The dad's post on X has garnered 16.5 million views and received thousands of comments over the course of just a few days. 

"Please tell me you have 35 kids," one X user commented.

"That's ridiculous," another X user said. "So torn about going to Disney, could literally go to Italy for a month for the same amount." …

While the father said he expected the check would be half of what it was before it arrived at his table, he acknowledged the meal at Disney Princess Breakfast Adventures was good and said it was a fun experience. 

"Service was attentive and enthusiastic, princesses were all trained pro-actresses and spent a lot of time with the kids," he said. "I enjoyed it."

Note that since this was published, Rock & Roll Tolkien's post is up to 17.2 million views and 160,000 likes. 

Five people, 60% of them children who probably ate half a Mickey-shaped waffle with fake syrup and some knockoff of Fruity Pebbles cereal. And the tab was $200 per person. Just so his little angels could interact with some slender, preternaturally perky Theater majors in family-friendly cosplay. If you find that hard to believe, congratulations. That only means you've never taken a family on a theme park vacation. 

One of my favorite lines from one of the great screenplays of modern times in the one in Rounders where Matt Damon says, "You can shear a sheep many times; but you can only skin him once." Well fathers aren't sheep. (At least not in this context.) These companies have figured out a way to skin us, let it grow back, and then skin us again. Repeatedly. Thank you sir, may I have another? Knowing we not only won't complain, we'll say things like "I enjoyed it." It's Stockholm Syndrome, Disney style. We sympathize with our captors. 
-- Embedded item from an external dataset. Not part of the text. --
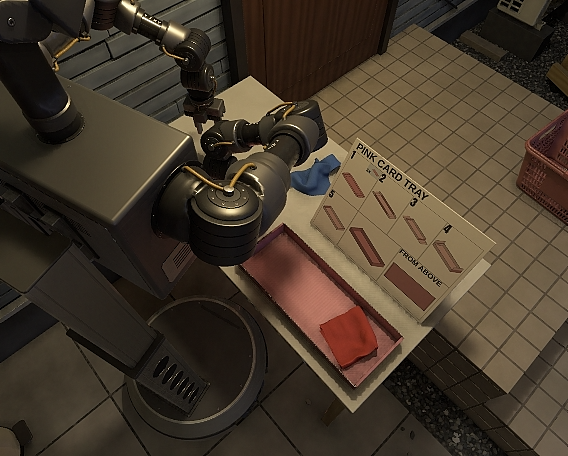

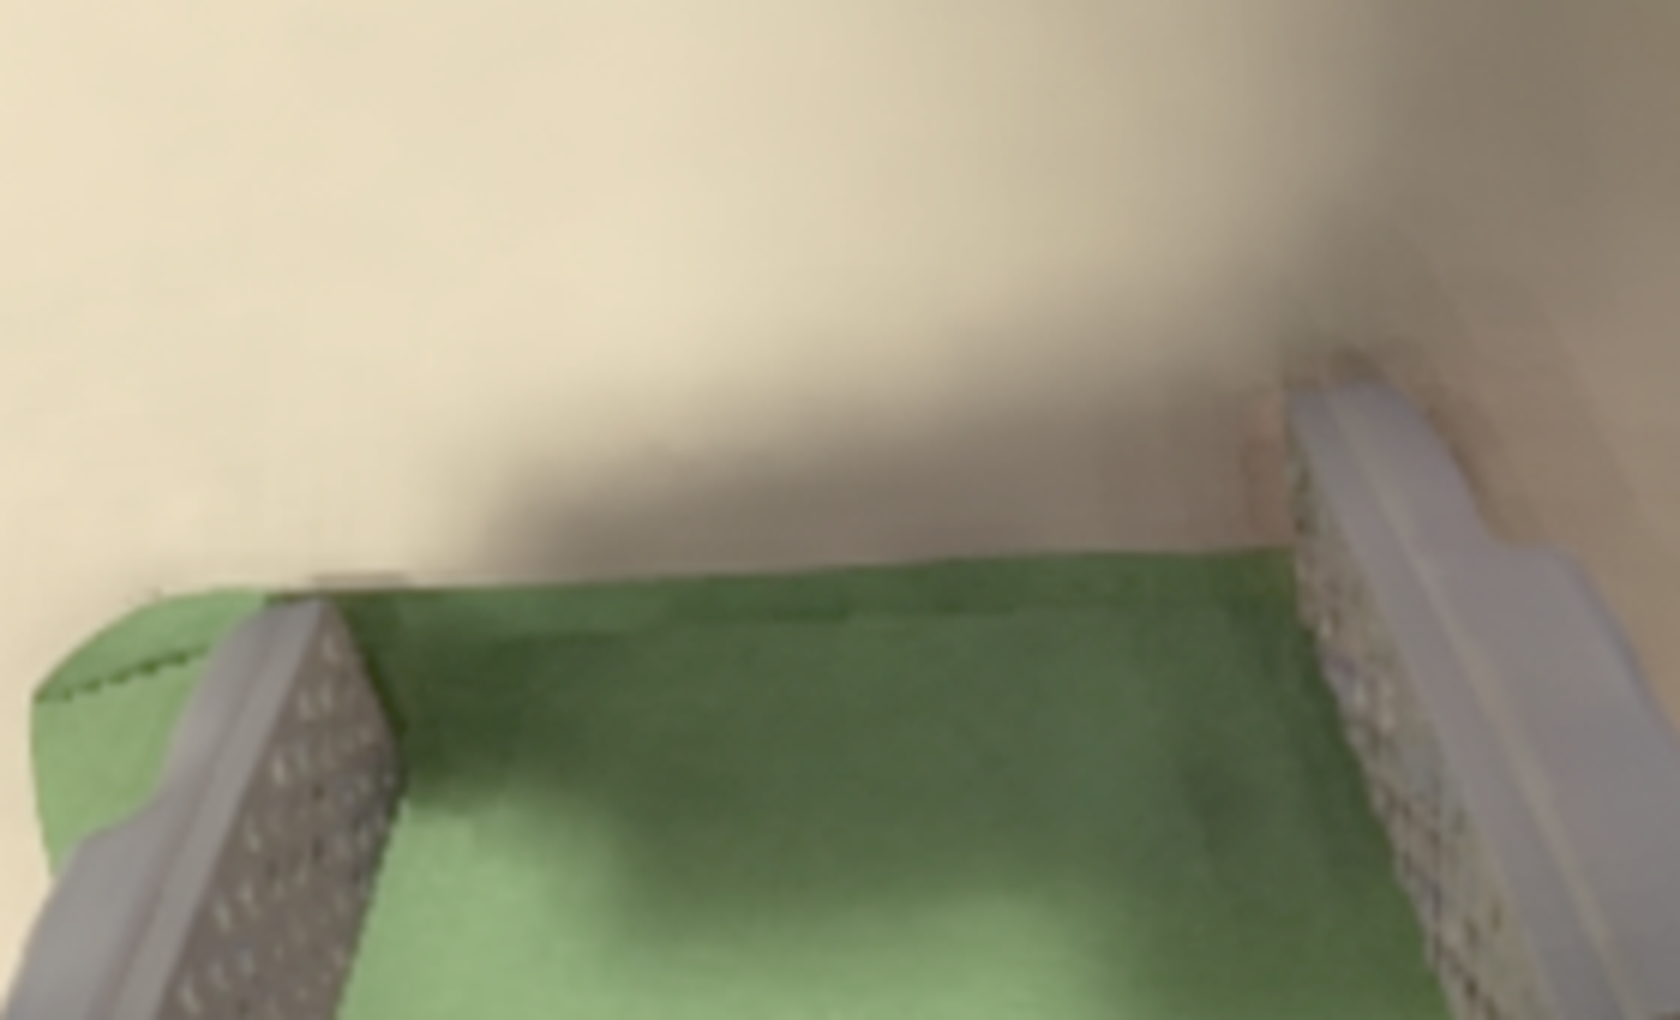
It's not enough that you put up with the frantic running around to outsmart the other tourists. And the stifling heat. And the creepy, childless Disney Adults. The chubs in their Handifat scooters running roughshod over everyone and skipping to the front of the line because they can. The way your kids hit a wall late in the day and become exhausted, emotional, insufferable little feral chimpanzees by the time you call it quits. No, the powers that be also had to perfect ways to monetize your fatherly love. To systematically use your desire to be a good dad in order to take as much money from you as possible. And they're so good at it, you'll actually promote their wretchedly overpriced goods and services afterwards. 

So rather than criticize Tolkien, we need to support him. He is all of us. He's Everydad. And anyone with young kids is one trip - a literal Guilt Trip - away from getting screwed over by his own desire to be a loving father. I just envy the men of my dad's generation who could love their children without having to spend a thousand bucks on one mediocre breakfast.